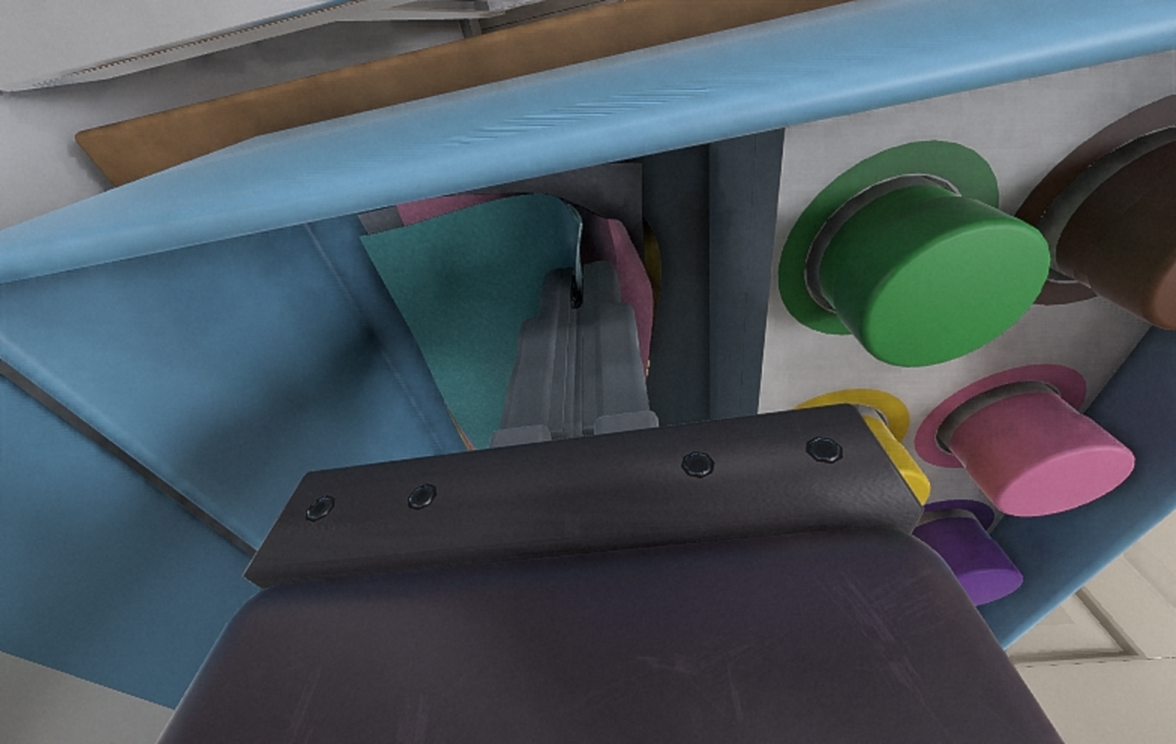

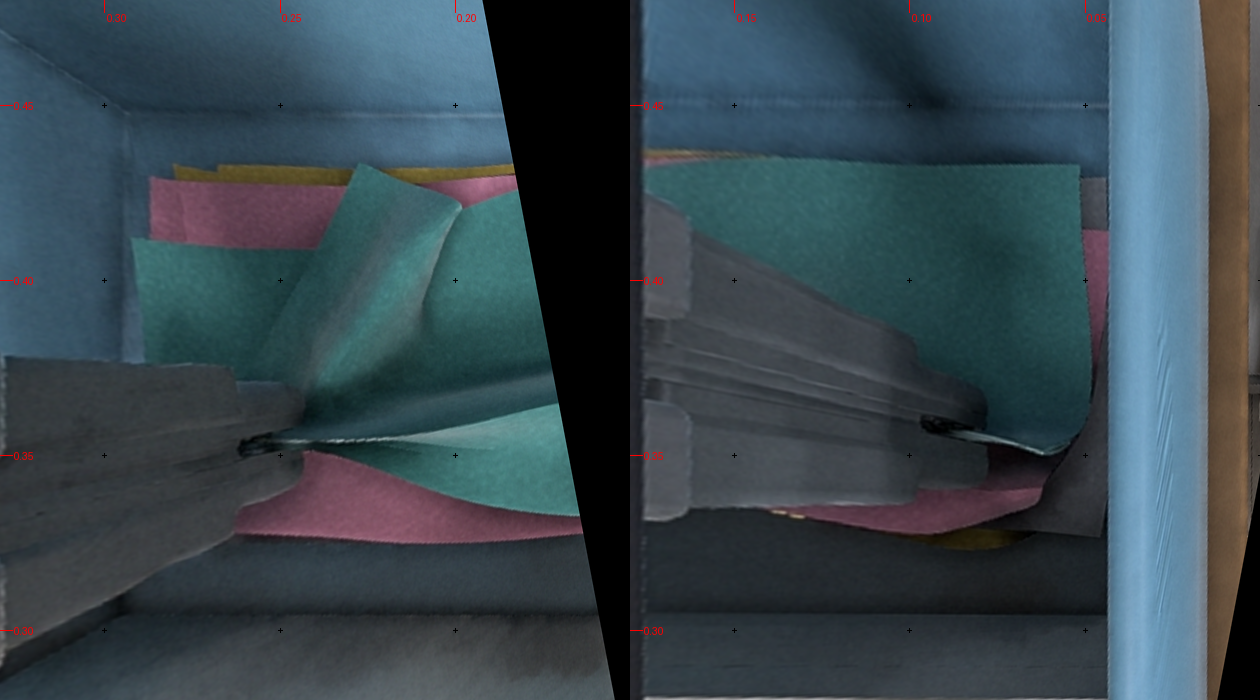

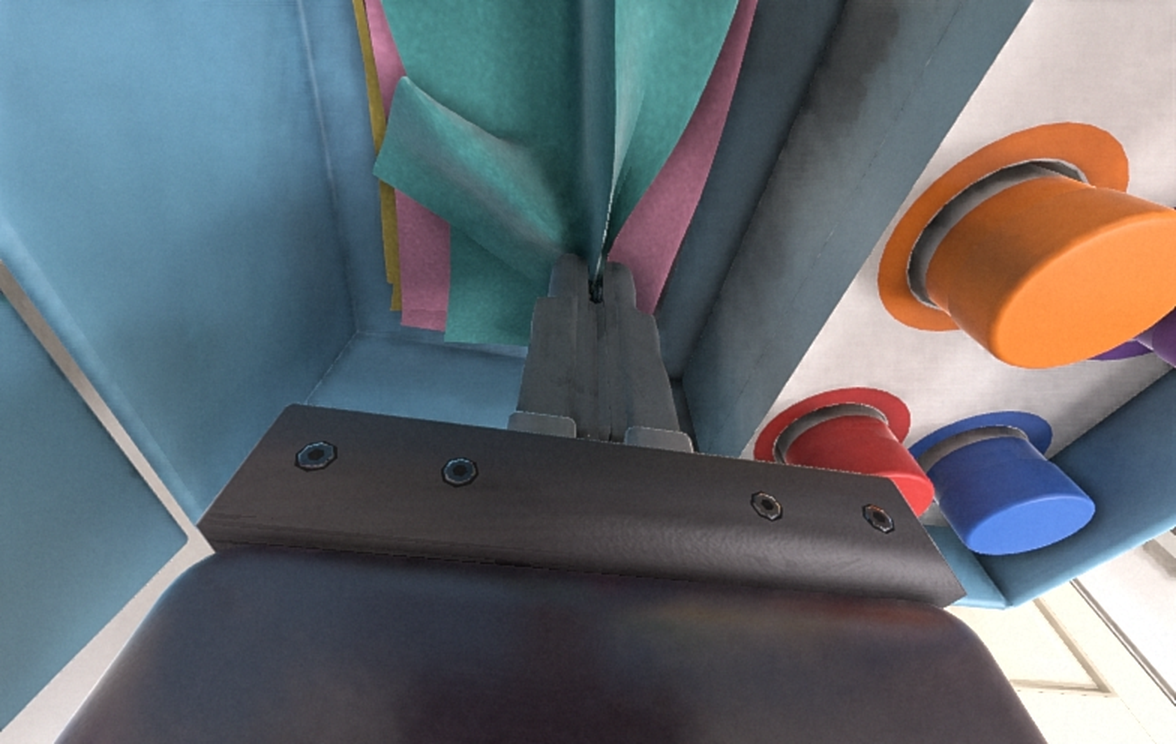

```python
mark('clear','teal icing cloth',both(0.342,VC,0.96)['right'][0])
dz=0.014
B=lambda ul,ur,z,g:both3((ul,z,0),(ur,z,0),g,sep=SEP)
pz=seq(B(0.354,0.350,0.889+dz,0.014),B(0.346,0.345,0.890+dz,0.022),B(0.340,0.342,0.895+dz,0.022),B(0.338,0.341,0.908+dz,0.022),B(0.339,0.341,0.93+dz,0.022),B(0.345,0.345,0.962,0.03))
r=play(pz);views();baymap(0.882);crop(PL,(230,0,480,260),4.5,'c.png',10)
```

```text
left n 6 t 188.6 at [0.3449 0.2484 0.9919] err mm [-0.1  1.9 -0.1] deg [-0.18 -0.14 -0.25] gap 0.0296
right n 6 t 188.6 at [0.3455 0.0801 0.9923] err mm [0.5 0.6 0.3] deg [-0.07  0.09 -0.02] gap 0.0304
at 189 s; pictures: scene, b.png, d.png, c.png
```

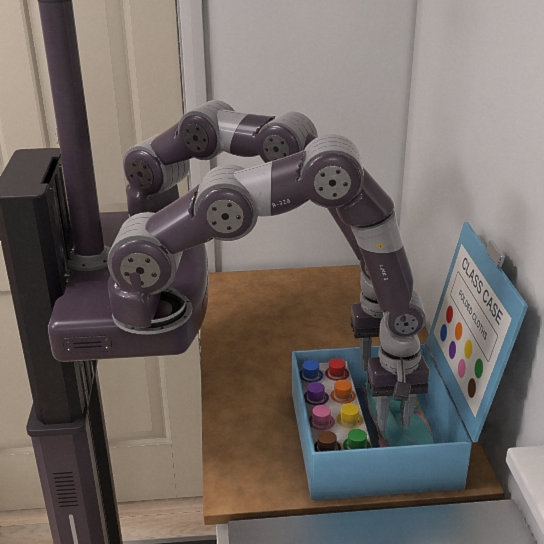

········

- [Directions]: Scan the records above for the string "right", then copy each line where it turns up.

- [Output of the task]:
mark('clear','teal icing cloth',both(0.342,VC,0.96)['right'][0])
right n 6 t 188.6 at [0.3455 0.0801 0.9923] err mm [0.5 0.6 0.3] deg [-0.07  0.09 -0.02] gap 0.0304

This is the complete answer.